Microsoft CTO Kevin Scott took the stand Wednesday and, for the first time, publicly addressed the internal email that Elon Musk’s lawyers have cited to support allegations that Microsoft knew OpenAI was abandoning its nonprofit mission before investing billions in the company.

That email, sent by Scott on March 7, 2018, read in part, “I wonder if the big OpenAI donors are aware of these plans? Ideologically, I can’t imagine that they funded an open effort to concentrate ML [machine learning] talent so that they could then go build a closed, for-profit thing on its back.”
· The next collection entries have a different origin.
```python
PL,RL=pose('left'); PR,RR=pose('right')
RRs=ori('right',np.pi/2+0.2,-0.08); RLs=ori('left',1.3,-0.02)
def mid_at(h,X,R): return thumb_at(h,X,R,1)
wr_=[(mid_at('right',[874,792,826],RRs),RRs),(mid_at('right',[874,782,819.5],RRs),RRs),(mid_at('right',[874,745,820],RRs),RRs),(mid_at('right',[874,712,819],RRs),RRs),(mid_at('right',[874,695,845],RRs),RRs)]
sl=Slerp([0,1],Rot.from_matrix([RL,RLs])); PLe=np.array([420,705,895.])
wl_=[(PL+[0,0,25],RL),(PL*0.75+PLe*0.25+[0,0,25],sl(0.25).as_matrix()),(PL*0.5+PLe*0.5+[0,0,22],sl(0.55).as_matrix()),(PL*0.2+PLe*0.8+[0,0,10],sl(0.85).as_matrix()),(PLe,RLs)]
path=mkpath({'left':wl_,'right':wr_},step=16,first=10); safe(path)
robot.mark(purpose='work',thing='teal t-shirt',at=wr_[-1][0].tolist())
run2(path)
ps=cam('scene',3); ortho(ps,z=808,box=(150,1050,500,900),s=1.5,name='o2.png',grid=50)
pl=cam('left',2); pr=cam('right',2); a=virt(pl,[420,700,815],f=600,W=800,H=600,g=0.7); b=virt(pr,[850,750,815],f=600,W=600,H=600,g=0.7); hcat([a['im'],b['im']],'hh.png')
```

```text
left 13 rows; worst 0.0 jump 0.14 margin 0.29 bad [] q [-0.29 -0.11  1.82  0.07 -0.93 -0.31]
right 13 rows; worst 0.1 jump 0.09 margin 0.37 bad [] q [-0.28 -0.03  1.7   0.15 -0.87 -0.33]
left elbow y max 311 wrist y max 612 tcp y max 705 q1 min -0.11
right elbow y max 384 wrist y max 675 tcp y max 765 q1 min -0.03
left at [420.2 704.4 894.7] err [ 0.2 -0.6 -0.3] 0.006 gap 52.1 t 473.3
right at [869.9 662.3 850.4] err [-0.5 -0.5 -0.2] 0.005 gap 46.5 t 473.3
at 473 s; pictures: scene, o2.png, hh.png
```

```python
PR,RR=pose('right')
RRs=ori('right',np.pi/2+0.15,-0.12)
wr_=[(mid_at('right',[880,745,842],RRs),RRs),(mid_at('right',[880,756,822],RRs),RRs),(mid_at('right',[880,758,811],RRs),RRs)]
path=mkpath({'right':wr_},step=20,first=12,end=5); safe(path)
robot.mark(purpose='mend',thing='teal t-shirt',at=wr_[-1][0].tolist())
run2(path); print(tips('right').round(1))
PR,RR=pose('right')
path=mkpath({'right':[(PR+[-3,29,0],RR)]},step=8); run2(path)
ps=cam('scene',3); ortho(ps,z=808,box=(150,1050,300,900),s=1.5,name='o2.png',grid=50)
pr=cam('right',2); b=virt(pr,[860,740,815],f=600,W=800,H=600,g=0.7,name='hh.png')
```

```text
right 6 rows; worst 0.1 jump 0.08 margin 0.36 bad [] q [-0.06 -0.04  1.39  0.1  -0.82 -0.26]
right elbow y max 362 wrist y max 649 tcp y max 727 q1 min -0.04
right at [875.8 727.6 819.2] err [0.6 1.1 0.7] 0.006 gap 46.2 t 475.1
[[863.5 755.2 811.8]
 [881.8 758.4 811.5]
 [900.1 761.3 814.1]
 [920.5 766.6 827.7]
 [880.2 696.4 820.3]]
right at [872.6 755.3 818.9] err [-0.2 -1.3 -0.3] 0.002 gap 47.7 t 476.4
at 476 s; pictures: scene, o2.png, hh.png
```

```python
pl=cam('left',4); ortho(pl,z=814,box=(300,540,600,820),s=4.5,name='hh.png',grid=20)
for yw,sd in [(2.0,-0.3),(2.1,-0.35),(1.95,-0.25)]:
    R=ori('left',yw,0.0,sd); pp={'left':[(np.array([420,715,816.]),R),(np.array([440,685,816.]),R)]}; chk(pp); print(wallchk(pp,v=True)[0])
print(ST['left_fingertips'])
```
Musk alleges in the suit that Sam Altman and OpenAI secured his donations to found a nonprofit AI lab and then, with Microsoft’s help, converted it into a for-profit venture that enriched its leaders.

On the stand Wednesday, Scott said he was asking whether OpenAI even had standing to pursue the commercial plans it was pitching to Microsoft, not raising bigger questions about its mission. He explained that both companies were behind Google in AI, that OpenAI had recently left Azure for Google, and that he was worried the conversations would be “a big distraction.” 

Scott said the OpenAI donor he had in mind was not Musk but rather his friend Reid Hoffman, the LinkedIn co-founder, who sits on the Microsoft board.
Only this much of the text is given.